DR GABRIELLE JAMELA HOSEIN
ON JUNE 22, 1937, between 2.30 and 3 pm, amidst deadly street battles across the country between workers and colonial authorities, confrontation erupted in Rio Claro.
Professor Brinsley Samaroo, in his book Adrian Cola Reinzi: The life and times of an Indo-Caribbean progressive, describes it this way:
“Here about 300 oil and agricultural workers were joined by colleagues from TLL’s [Trinidad Leaseholds Ltd] Guayaguayare field where workers had to live in carat sheds with earthen floors while the manager, Colonel Beaumont lived in his seaside villa at Beaumont Estate in Mayaro.
“As the crowd marched from the railway station towards the town centre, they were stopped at the Scale House by the Warden, Errol Knowles who had, in anticipation, requisitioned twenty armed policemen from San Fernando who now joined his six men normally stationed at the Rio Claro police station.
“When the crowd refused to disband and started throwing stones, Knowles ordered the shooting in which Darling Trim, Ralph Chase, Ishmael (Khan) and Errol Hodge were immediately shot. One other person died later from wounds. Twenty persons were injured, and more than a dozen arrested. Among these arrested was a woman, Josephine Charles, who was later jailed for a year, alongside her male colleagues” (2022, 59-60), not only for participating in these revolts, but for violating colonial, gendered expectations of femininity and respectability.
Like other Indian and African women, including Phoolbassie and Elma Francois, she may have gathered stones in her skirt to stone police, tried to beat them with sticks or hoes, and used obscene language to fuel workers’ show of power. These tactics were used in addition to downing tools, blocking buildings and roadways, challenging orders, and refusing to work.
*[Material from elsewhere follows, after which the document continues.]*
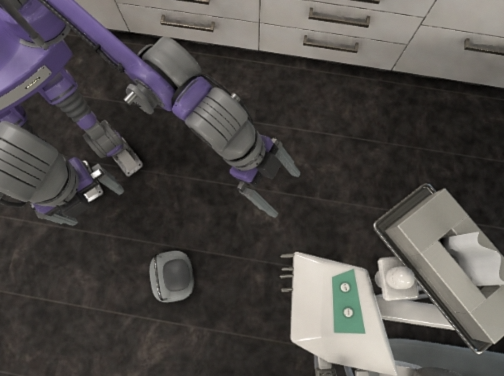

Such roles highlight the intersections of labour and gender in working women’s lives, for they experienced subjugation as workers, but also as women whose bodies, fertility, sexuality, childbearing and child-rearing all deeply intersected their experience of inequity and violence, and their anti-colonial resistance.
While we are more familiar with unrest in Fyzabad, San Fernando, Point Fortin and Port of Spain, and with the June 19, 1937, fiery death of Constable Charles King, less is known about the protests of June 22 in places such as Tunapuna, Arouca and Rio Claro.
Marking our labour history as we did this week (and fire bun the Queen’s Jubilee) means recognising how many sites across our landscape, and around our homes, are sacred symbols of struggle to improve conditions for working classes.
Many feel disconnected from such history, but it is a record of the moments when African and Indian workers understood that they were mutually downpressed by low wages, poor conditions, high cost of living, unjust administration, and consolidation of power among colonial elites.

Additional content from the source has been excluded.